Detection of the Cosmic Far-Infrared Background in the AKARI Deep Field South

TL;DR

This study detects and analyzes the cosmic infrared background using AKARI data, revealing contributions from high-redshift galaxies and their clustering, with results consistent with previous measurements but indicating a possible new galaxy population.

Contribution

First measurement of the absolute brightness and spatial fluctuations of the CIB with AKARI across multiple wavelengths, identifying galaxy clustering components and high-redshift galaxy contributions.

Findings

CIB brightness aligns with COBE data but exceeds Spitzer lower limits.

Detected three components in the power spectrum: shot noise, cirrus, and clustering.

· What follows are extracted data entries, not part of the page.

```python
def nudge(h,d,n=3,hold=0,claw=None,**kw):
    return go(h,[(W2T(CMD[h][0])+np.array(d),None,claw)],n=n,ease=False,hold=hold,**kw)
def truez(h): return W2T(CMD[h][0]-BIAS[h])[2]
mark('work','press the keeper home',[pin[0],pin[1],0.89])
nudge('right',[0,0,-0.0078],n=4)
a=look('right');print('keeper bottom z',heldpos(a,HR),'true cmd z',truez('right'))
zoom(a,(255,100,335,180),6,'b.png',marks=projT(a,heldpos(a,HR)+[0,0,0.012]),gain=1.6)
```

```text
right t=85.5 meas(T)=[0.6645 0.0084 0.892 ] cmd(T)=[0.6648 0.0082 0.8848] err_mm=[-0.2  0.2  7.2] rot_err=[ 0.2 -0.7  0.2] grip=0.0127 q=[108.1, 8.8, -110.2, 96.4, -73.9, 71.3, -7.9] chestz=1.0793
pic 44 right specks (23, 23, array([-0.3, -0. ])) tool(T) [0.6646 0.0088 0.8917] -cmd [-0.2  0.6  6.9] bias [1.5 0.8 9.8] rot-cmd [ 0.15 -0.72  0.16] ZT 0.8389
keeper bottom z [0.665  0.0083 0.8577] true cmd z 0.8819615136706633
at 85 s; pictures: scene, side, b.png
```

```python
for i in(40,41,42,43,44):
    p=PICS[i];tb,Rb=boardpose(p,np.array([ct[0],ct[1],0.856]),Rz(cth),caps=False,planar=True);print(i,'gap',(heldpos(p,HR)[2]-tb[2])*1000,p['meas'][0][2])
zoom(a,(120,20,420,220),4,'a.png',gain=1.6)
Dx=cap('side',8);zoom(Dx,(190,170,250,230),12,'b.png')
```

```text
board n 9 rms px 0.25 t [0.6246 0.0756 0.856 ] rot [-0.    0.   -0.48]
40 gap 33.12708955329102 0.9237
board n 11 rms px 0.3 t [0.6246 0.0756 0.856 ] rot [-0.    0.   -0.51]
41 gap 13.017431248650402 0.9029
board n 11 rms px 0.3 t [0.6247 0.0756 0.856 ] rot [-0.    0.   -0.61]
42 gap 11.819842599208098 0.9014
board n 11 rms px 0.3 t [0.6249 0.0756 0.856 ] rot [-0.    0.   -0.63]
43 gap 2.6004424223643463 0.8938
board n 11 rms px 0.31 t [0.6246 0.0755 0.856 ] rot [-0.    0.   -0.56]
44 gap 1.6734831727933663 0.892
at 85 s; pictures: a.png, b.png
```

Clustering component resembles ULIRGs at high redshift, indicating their role in CIB fluctuations.

Abstract

We report the detection and measurement of the absolute brightness and spatial fluctuations of the cosmic infrared background (CIB) with the AKARI satellite. We have carried out observations at 65, 90, 140 and 160 um as a cosmological survey in AKARI Deep Field South (ADF-S), which is one of the lowest cirrus regions with contiguous area on the sky. After removing bright galaxies and subtracting zodiacal and Galactic foregrounds from the measured sky brightness, we have successfully measured the CIB brightness and its fluctuations across a wide range of angular scales from arcminutes to degrees. The measured CIB brightness is consistent with previous results reported from COBE data but significantly higher than the lower limits at 70 and 160 um obtained with the Spitzer satellite from the stacking analysis of 24-um selected sources. The discrepancy with the Spitzer result is possibly due to a new galaxy population at high redshift obscured by hot dust. From power spectrum analysis at 90 um, three components are identified: shot noise due to individual galaxies; Galactic cirrus emission dominating at the largest angular scales of a few degrees; and an additional component at an intermediate angular scale of 10-30 arcminutes, possibly due to galaxy clustering. The spectral shape of the clustering component at 90 um is very similar to that at longer wavelengths as observed by Spitzer and BLAST. Moreover, the color of the fluctuations indicates that the clustering component is as red as Ultra-luminous infrared galaxies (ULIRGs) at high redshift, These galaxies are not likely to be the majority of the CIB emission at 90 um, but responsible for the clustering component. Our results provide new constraints on the evolution and clustering properties of distant infrared galaxies.